Судебные приставы дают своим сыщикам почетное наименование: помощники.
Кольб и не рассчитывал на столь благоприятный случай; он потихоньку вышел из канцелярии и сказал служанке:
— Господин Дублон, как видно, освободится не скоро, так я понаведаюсь завтра утром.
Эльзасца, отставного кавалериста, осенила мысль, которую он тут же положил привести в исполнение. Он побежал к своему знакомому, который, давал внаймы лошадей, выбрал коня получше, оседлал его, а сам пешком воротился к хозяину. Ева была в полнейшем отчаянии.
— Что случилось, Кольб? — спросил типограф, вглядываясь в испуганное и вместе с тем веселое лицо эльзасца.
— Вас окрушают мошеники! Нато карошо прятать козяин. Ви, сутарыня, знаете, кута мошно его прятать?
Когда честный Кольб рассказал о предательстве Серизе, об окружении дома, о том, какое участие в этом деле принимает Куэнте-толстый, и обрисовал те козни, которые строят эти люди, положение Давида представилось в самом зловещем свете.
— Тебя преследуют Куэнте! — вскричала бедная Ева, подавленная этим известием. — Вот почему Метивье был так жесток… Ведь они — бумажные фабриканты, они хотят овладеть твоим изобретением.
— Но как спастись от них? — вскричала г-жа Шардон.
— Сутарыня, нато кута-нипутъ прятать козяина, — опять сказал Кольб. — Я отвезу нашего козяин, никто не путет знать.

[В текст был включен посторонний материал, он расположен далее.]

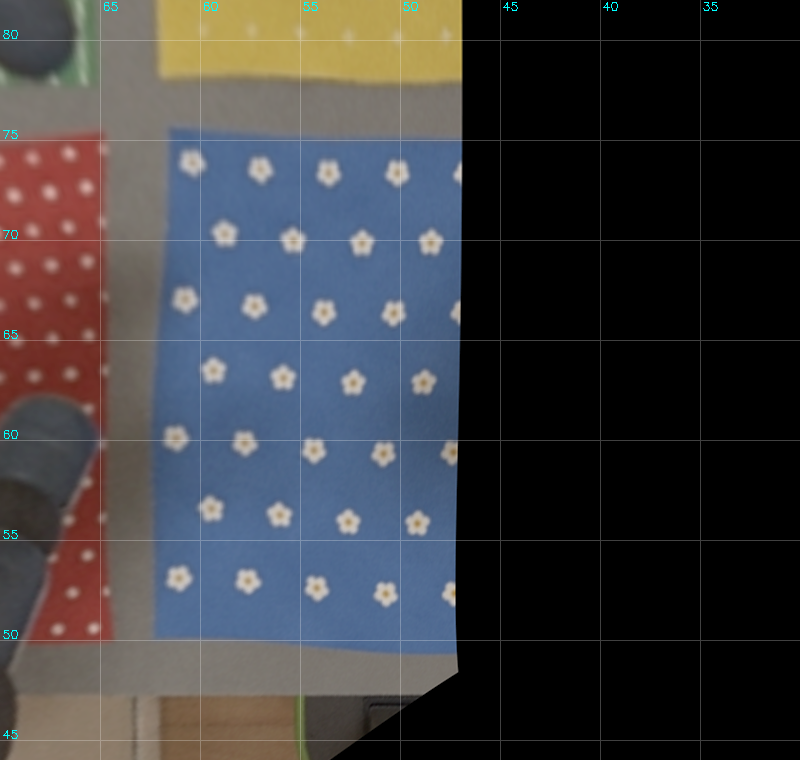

— Как только стемнеет, идите к Базине Клерже, — отвечала Ева, — а я схожу туда сейчас же и условлюсь с ней обо всем. В таких обстоятельствах я могу положиться на Базину, как на самое себя.
— Сыщики проследят за тобой, — сказал наконец Давид, собравшись несколько с духом. — Надо найти способ предупредить Базину, не заходя к ней.